皇后的声音也颤抖起来:
“承霄,别再让它成为你的枷锁。去坐上那个位置,不是为了我,也不是为了任何人,而是为了十七岁的你自己。
去实现你未尽的抱负,去更改那些不公的律法,去庇护那些无辜的百姓。”
最后,她的声音里带上了一丝哽咽,却充满了前所未有的力量:
“用你的行动,去证明给天下人看——”
“你能守好这个国家。”
“你,也一定能守好她。”
书房里安静了下来。
窗外的银杏叶还在落,一片一片,无声无息。
许久,傅霁川终于缓缓地低头看向皇后覆在他手背上的手。
然后他反手,将她的手,更加用力地握在了自己的掌心。
没有言语,但这个动作,已胜过千言万语。
那一年,十七岁的傅霁川,在策论的末尾写下:
【法不阿贵,绳不挠曲。为生民立命,为万世开太平。】
如今,他终于明白,这不仅仅是年少轻狂的誓言,更是他一生无法摆脱的宿命,与归途。
——
傅霁川最终还是接下了摄政王的印绶,临危受命,全面主理朝中大小事务。
素来闲散的安阳亲王看着他雷厉风行整肃朝纲、稳下动荡时局的模样,悬了许久的心终于落了地,只私下跟老夫人叹,说这孩子,天生就有定江山的本事。

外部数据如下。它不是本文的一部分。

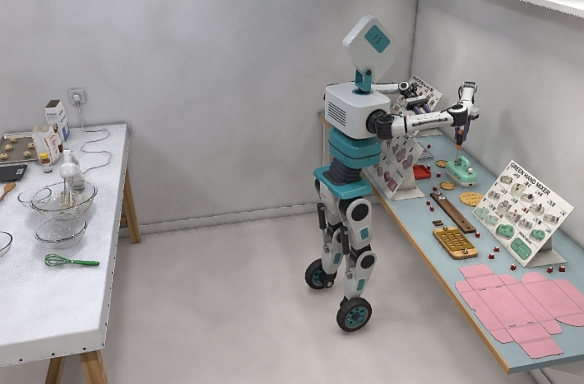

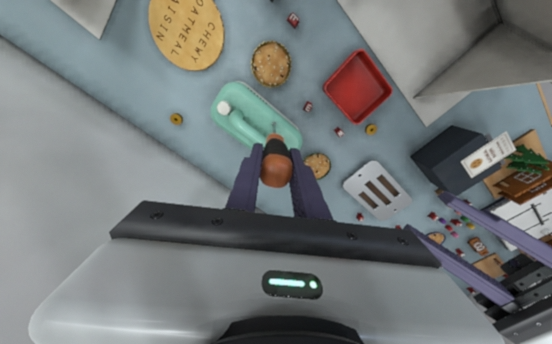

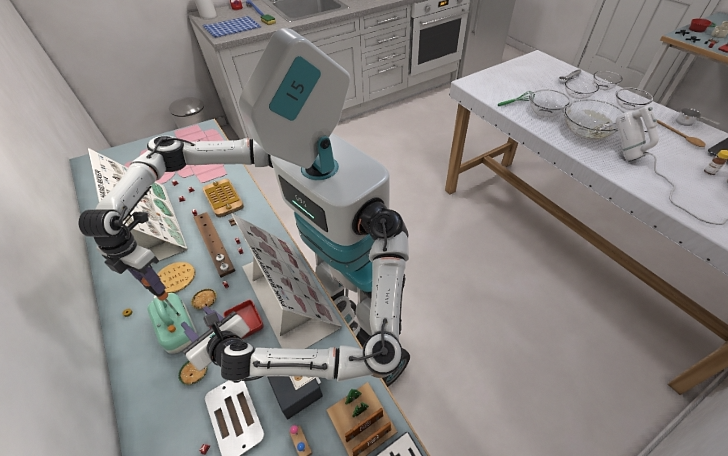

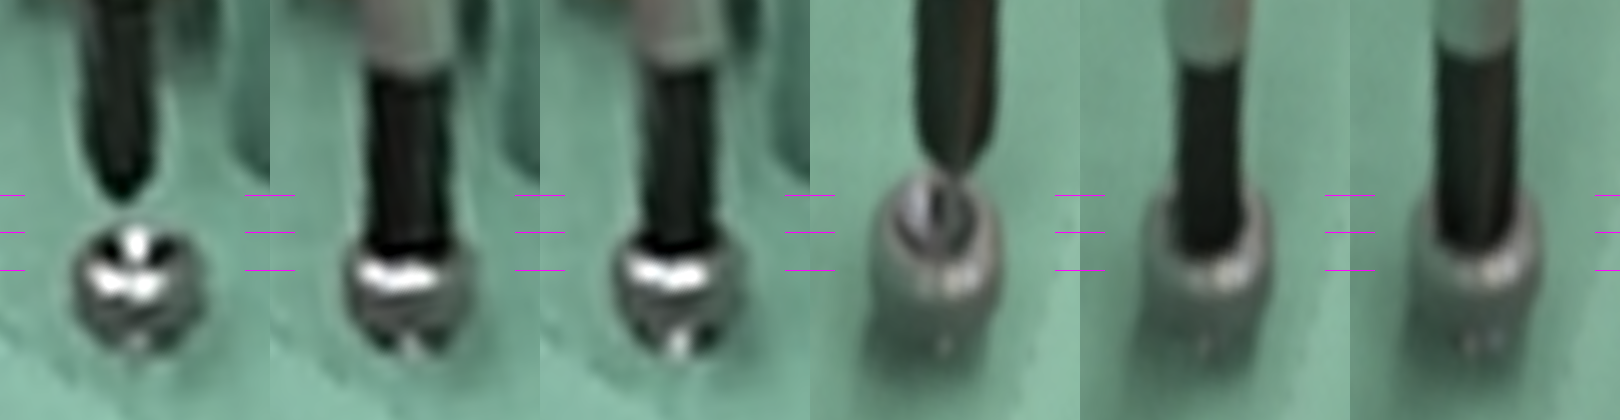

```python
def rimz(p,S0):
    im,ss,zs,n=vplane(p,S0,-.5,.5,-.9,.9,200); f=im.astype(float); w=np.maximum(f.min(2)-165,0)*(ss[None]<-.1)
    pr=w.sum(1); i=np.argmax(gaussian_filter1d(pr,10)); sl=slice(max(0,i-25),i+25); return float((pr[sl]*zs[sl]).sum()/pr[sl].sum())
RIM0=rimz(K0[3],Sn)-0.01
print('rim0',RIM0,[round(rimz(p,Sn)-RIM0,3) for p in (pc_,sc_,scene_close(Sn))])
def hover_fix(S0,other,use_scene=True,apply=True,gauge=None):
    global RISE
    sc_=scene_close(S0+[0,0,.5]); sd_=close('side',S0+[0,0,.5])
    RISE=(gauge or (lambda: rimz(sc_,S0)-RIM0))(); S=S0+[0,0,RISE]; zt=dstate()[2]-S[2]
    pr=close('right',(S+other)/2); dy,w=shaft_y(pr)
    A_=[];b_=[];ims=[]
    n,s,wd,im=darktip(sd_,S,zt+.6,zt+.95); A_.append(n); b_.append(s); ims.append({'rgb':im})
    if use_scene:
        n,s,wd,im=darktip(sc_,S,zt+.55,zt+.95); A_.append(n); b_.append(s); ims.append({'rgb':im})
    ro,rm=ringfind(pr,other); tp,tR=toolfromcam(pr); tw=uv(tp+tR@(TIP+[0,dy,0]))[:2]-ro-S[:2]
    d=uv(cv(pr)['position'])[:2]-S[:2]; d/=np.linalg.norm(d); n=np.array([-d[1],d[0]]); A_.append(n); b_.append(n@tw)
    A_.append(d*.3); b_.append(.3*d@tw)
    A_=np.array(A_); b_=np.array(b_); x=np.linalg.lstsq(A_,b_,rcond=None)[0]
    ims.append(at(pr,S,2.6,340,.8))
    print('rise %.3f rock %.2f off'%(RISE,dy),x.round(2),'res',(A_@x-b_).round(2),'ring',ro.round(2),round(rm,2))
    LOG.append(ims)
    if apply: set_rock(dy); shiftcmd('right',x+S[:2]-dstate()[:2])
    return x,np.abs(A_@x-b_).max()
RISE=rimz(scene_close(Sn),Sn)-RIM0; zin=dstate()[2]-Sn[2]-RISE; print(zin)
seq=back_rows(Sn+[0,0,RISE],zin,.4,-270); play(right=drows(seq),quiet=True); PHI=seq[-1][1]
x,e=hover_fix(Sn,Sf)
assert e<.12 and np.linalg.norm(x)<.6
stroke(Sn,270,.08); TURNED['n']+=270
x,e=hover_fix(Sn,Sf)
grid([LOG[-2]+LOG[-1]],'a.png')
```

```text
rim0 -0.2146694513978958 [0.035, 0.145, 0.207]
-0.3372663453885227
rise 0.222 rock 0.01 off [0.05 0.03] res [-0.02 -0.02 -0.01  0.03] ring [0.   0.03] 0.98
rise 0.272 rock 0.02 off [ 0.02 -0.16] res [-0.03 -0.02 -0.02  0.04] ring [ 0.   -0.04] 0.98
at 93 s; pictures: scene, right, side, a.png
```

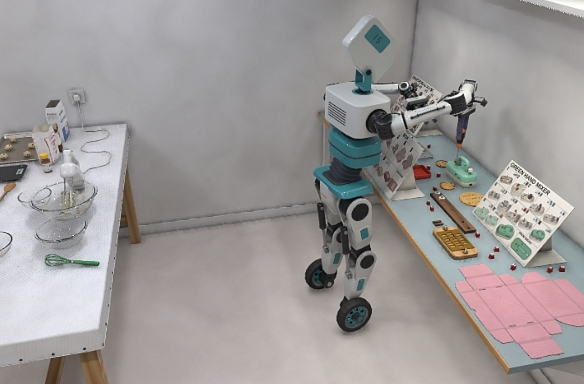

只是朝中事务实在太过繁冗,从早朝到深夜批折,几乎没有半分空闲。
为了方便处置紧急公务,傅霁川索性搬到了宫里的偏殿居住,和温以贞见面的次数变得越来越少。
她依旧打理着茶庄,研制新茶,偶尔去侯府陪老夫人说说话。
转眼到了八月十五中秋,宫中要设中秋宫宴。
这是傅霁川成为摄政王之后,第一次举办的宫廷大宴,六部三司、宗室亲贵尽数到场,谁也不敢怠慢。
傅霁川很早就亲自选了温以贞最爱的月白色浮光锦,让尚衣局赶制一身宫装,配了一套东珠头面,让墨七提前送去,并再三嘱咐宫宴当日务必早点去茶庄接人。
宫宴当日,墨七脚不沾地地忙了大半天,好不容易把所有事都安顿妥当,抬头看了看天色,时辰刚好,转身就要提车去茶庄接人。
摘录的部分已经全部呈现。